前々回の投稿ではスティーブン・ローミックが率いるファンドの現金比率を取り上げました。今回はウォーレン・バフェットのバークシャー・ハサウェイについて過去10年間ほどの推移をみてみます。原資料は同社の10-K及び10-Qです。
<金融資産における現金比率>
はじめの図はおもな金融資産(現預金、債券、株式)の構成比を示したものです。ここで「その他の投資」という項目も登場していますが、2008年以降に大きく発生しています。これはゴールドマン・サックスやGE社などへの優先株投資の割合が大きいため、債券に近いものとみなしました。
この図からは次のようなことがみてとれます。
1. 現預金の比率は低下傾向
しかし、金融危機以降は横ばいがつづいています。
2. 2013年9月末時点で、現預金や債券の割合は全体の4割程度
債券投資のうちの1/3は外国政府債で、もう1/3は一般企業の債券です。米国財務省証券や地方政府債の比率は大きくありません。その意味で、完全に流動的であるとは言いきれない保有構成です。
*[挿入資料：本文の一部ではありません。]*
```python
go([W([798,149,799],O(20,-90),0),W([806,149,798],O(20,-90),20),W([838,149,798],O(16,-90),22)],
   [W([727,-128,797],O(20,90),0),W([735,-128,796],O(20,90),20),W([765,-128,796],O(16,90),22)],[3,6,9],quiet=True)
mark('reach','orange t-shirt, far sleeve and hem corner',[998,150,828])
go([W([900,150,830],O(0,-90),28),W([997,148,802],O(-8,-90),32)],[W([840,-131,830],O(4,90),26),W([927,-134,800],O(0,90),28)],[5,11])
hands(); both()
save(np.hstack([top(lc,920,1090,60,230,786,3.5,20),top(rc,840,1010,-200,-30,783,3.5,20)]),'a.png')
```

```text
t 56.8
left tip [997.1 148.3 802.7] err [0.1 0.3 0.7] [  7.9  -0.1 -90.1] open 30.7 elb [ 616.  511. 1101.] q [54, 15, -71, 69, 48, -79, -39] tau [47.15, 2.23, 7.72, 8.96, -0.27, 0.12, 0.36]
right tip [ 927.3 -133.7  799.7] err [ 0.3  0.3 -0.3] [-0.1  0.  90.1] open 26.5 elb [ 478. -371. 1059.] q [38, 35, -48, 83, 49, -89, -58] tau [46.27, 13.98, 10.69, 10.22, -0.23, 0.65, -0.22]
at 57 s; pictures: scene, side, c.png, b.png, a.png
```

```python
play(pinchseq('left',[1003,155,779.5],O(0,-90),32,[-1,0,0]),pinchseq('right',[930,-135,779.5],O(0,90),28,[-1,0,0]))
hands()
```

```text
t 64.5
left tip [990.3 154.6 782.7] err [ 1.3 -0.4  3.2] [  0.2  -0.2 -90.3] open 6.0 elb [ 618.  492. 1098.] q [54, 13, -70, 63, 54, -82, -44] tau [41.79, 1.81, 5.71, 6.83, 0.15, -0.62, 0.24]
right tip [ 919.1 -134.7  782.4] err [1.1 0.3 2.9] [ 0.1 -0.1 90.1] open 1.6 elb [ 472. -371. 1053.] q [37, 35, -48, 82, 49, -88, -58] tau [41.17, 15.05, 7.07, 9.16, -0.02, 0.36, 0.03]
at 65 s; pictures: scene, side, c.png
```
3. 現預金や債券比率が相対的に高水準だったのは2004-2006年
当時は純利益も横ばい基調であり、そのせいか株価も停滞していました。
この図をもとにすれば、バークシャーにおける現金+債券の比率は4割程度に達していると判断できます。
<総資産における現金比率>
しかしバークシャーにはもうひとつ重要な側面が残っています。買収した事業会社に関する資産です。それら子会社の資産を含めた上でバークシャーの資本配分の推移を示したものが、次の図です。
さきほどの観察と大きく変わるのが次の2点です。
1. 事業会社の割合が増加
現預金等の比率が低下すると共に、特に2006年から事業会社の比率が増加しつづけています。これはおもにエネルギー会社で株式転換したり鉄道会社を買収し、さらに資本を継続投下したためです。ここで留意したいのは、それら企業自身も借入れを行っていることです。そのため、グロスの資産という観点ではレバレッジがかかっています。
2. 現預金や債券等の割合は10%強まで低下
このことから、バークシャーの資本政策からは次のようなねらいがうかがえます。
1. 相対取引でビジネスを買うことに活路を見いだすこと
現在のバークシャーの資本規模では、それを有効に生かせる機会が株式市場ではなかなかみつからない、と解釈できます。2008年の金融危機のときには投資する機会があったと思われますが、多くはゴールドマンやGEといった企業へ優先株の形で投資されました。これには、金融危機を側面から救済する目的があったのかもしれません。それでもさらなる下落に備えて余剰現金を残す必要があり、結局は1987年のコカ・コーラ的な買いには到らなかったのかと想像します。
2. 償却期間の長い投資を早い段階で実行すること
よく言われるように、今後予想されるインフレに備えて先払いしたほうが有利な投資にバークシャーは注目しているようにみえます(鉄道やエネルギー会社)。そのためには、安くはない値段であっても、相対取引によって早めに機会を手にしておいたほうがよいと判断しているように思えます。
個人的には、このアイデアは参考にしていきたいと感じています。「ゴールドに投資するよりもビジネスに投資したほうがよい」と発言した真意が感じられるやりかただとも思います(過去記事)。
<総資産の構成(金額ベース)>
最後の図です。上の図は資産を比率ベースで示していますが、絶対額ベースにすると以下の図になります。
この図をみると、現預金+債券の絶対額は微増しています。増加した余剰資金を消化するのが精一杯のようにもみえます。
<おわりに>
バークシャーのことを「ウォーレン・バフェットの投資会社」と表現されることがあります。その表現が当たっているのもたしかですが、もうひとつの側面を見落とさないようにしたいと感じています。それはバークシャーが時と共に変容し、今では「ユニークな性質をもった、そこそこ普通の持ち株会社」になったことです。自分自身の資産管理の観点では、先に取り上げたスティーブン・ローミック的なやりかたはわかりやすく、親しみを感じます。しかし資本配分の究極である当社の姿にも、全部まるごとではないにせよ、学べる点は十分に残されていると思います。